Jeremiah 49 Footnotes

PLUS

49:10 During the exile and into the postexilic period, Arabs overran the land of Edom (descendants of Esau) and the Edomites retreated into Judah, where they became known as Idumeans. At the time of the Maccabees, John Hyrcanus compelled the Idumeans to become Jews and to submit to circumcision. Herod the Great, ruler at Judea at the time of Jesus’s birth, was an Idumean. When the Romans subdued the Judeans in AD 70, the Idumeans ceased to exist although the Herodian Dynasty ruled elsewhere until the death of Herod Agrippa II in AD 100. Jeremiah’s prophecy that Esau would “exist no longer” was eventually fulfilled.

49:16-17 Petra in Edom is indeed still deserted except for tourists and passersby.

49:33 Did this prophecy come true? Hazor in Galilee was destroyed in 732 BC (2Kg 15:29) and never again became a fortified city, but people did live there. This prophecy may refer to another city of the same name; there were several (Jos 15:23-25).

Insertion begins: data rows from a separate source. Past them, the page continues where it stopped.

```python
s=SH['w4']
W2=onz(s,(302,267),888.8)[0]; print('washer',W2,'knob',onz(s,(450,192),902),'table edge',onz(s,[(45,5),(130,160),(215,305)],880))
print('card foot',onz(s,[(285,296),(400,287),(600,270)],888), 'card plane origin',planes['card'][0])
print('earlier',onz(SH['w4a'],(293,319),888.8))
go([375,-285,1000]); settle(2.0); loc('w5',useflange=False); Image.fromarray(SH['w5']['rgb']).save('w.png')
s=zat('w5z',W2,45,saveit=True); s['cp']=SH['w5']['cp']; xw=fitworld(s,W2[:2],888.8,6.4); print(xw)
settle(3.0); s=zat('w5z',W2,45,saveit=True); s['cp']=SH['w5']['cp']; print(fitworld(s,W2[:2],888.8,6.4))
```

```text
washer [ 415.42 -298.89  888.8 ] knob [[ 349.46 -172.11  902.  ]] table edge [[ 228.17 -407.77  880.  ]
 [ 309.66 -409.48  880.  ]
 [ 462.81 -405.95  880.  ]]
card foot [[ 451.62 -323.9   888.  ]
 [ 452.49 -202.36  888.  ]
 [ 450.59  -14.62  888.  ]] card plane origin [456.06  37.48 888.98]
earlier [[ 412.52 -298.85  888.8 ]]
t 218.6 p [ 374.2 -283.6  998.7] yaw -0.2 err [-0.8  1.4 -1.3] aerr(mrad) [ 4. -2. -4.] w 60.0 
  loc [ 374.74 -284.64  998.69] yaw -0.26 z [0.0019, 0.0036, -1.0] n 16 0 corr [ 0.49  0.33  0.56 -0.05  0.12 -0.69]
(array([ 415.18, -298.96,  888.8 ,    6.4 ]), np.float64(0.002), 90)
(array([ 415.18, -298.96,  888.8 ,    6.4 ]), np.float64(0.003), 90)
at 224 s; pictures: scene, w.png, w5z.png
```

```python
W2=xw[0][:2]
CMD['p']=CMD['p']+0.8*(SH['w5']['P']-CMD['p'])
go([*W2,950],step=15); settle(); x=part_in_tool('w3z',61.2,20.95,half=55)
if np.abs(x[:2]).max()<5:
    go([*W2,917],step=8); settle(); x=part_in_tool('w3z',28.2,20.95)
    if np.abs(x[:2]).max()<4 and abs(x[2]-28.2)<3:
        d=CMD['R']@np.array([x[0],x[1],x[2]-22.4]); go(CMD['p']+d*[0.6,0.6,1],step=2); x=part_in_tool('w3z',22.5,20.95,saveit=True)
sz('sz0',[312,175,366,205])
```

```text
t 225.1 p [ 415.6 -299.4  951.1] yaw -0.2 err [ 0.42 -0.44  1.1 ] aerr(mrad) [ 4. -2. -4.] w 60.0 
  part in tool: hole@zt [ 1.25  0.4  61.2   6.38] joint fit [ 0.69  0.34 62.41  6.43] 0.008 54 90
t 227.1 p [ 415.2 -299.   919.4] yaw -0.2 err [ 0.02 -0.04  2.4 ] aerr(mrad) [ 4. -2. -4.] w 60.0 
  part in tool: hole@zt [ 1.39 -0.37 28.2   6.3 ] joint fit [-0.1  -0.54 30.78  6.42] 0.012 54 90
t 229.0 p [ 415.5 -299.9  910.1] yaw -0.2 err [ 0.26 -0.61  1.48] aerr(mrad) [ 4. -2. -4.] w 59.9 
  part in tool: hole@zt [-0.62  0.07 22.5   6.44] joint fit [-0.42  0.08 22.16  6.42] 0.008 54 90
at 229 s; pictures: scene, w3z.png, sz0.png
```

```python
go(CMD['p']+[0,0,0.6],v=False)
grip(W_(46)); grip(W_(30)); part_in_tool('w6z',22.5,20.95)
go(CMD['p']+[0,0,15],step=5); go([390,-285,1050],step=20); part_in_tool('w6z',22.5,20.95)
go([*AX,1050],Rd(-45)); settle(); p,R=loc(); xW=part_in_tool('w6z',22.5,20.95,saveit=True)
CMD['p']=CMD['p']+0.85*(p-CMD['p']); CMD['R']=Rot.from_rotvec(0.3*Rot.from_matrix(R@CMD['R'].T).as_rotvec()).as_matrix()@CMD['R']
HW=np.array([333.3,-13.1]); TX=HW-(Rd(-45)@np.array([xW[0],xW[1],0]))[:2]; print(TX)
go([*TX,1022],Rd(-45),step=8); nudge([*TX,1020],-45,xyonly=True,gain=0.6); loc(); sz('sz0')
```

49:34-35 Zedekiah began his rule in 597 BC, and the defeat of Elam occurred in 596–594 BC. The text gives the date for Jeremiah’s prediction of the demise of Elam, not for the event itself which occurred a few years later. In any case, Zedekiah was king for ten years so the “beginning” of his reign need not be restricted to the immediate period of his accession to the throne.